Mémorial is the official gazette of the Grand Duchy of Luxembourg. It is published by the Central Legislation Service (Service central de législation), an agency of the government of Luxembourg. Until the Second World War, Mémorial was published in both French and German, which were the two official languages of Luxembourg. Since the war, it has been published in only French (even though German remains an official language, and Luxembourgish has also become one).

Under Grand Ducal decree of 9 January 1961, the Mémorial was to be subdivided into three separate publications:

- Mémorial A, containing text of legislation, Grand Ducal decrees, and European Union directives. It was established by Grand Ducal decree on 22 October 1842.
- Mémorial B, containing administrative instructions; changes in government policies not requiring a form of legislation, directive, or decree; and edicts of importance to only specific individuals or for only a very short period of time. It was established by Grand Ducal decree on 20 April 1854.
- Mémorial C, containing personal and financial matters, including the foundation, liquidation, and restructuring of corporations.
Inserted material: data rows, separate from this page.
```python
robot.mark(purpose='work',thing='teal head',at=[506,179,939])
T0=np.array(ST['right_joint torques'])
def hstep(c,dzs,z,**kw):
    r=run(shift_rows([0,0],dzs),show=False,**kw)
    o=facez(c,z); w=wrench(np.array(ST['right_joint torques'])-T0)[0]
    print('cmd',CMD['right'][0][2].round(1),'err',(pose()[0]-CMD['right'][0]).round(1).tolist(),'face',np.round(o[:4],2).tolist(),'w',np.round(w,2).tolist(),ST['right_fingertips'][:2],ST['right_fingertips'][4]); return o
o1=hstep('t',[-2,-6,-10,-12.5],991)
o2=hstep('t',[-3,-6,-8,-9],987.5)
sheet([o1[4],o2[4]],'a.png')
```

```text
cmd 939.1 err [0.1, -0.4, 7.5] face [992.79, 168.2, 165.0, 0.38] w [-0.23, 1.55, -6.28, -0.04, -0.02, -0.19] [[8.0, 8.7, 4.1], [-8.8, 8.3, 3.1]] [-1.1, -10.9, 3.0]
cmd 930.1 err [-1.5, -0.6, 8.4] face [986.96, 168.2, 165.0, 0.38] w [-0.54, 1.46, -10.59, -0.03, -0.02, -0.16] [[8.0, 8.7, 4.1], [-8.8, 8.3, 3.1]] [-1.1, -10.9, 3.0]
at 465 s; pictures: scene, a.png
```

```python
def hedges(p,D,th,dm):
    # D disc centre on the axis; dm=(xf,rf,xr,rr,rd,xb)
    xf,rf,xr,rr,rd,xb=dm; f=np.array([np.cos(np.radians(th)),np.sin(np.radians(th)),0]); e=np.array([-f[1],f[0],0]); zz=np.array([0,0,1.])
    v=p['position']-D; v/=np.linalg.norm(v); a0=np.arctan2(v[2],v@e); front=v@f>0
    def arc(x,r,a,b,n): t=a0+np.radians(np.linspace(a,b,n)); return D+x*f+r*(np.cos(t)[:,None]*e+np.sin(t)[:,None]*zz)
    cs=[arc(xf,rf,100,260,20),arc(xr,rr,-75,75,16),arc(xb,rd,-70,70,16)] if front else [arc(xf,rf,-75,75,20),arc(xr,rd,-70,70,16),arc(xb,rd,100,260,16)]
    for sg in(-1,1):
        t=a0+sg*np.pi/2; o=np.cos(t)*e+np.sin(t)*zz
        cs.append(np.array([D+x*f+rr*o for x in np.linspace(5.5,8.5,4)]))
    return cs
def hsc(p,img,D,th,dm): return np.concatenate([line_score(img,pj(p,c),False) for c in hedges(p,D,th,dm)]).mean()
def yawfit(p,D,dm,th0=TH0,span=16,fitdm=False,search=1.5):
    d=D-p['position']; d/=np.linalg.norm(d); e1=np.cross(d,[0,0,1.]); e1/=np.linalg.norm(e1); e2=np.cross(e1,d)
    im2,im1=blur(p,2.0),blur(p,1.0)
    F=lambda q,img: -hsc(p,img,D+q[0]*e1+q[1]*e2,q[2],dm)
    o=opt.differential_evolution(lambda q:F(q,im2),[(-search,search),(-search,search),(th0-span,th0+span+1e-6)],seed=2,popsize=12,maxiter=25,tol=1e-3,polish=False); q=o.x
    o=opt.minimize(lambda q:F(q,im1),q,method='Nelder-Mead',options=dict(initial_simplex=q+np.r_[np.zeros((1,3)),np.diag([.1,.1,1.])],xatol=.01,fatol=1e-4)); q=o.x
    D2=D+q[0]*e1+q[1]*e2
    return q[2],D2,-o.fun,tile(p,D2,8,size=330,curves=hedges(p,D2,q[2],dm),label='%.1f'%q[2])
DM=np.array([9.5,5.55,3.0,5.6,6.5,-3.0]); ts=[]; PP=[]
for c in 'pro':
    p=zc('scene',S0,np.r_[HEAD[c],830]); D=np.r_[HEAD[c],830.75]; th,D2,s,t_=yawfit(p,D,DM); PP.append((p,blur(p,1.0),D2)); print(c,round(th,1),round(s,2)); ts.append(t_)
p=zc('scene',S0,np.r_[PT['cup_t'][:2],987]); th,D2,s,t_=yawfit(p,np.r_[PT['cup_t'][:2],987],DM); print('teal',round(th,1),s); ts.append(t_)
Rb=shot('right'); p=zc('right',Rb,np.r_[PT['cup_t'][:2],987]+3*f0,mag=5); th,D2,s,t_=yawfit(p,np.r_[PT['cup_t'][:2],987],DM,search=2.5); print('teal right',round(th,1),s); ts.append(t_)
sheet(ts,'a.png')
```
It was established by statute on 10 August 1915. The final issue of Mémorial C was published on 27 July 2016 with the information now found on the website of Trade Register and Companies (RCS) since 1 June 2016.

Starting 1 January 2017, the Mémorial is no longer published in print and is now solely an electronic publication. The current arrangement and separation of duties is currently dictated by Law of 23 December 2016.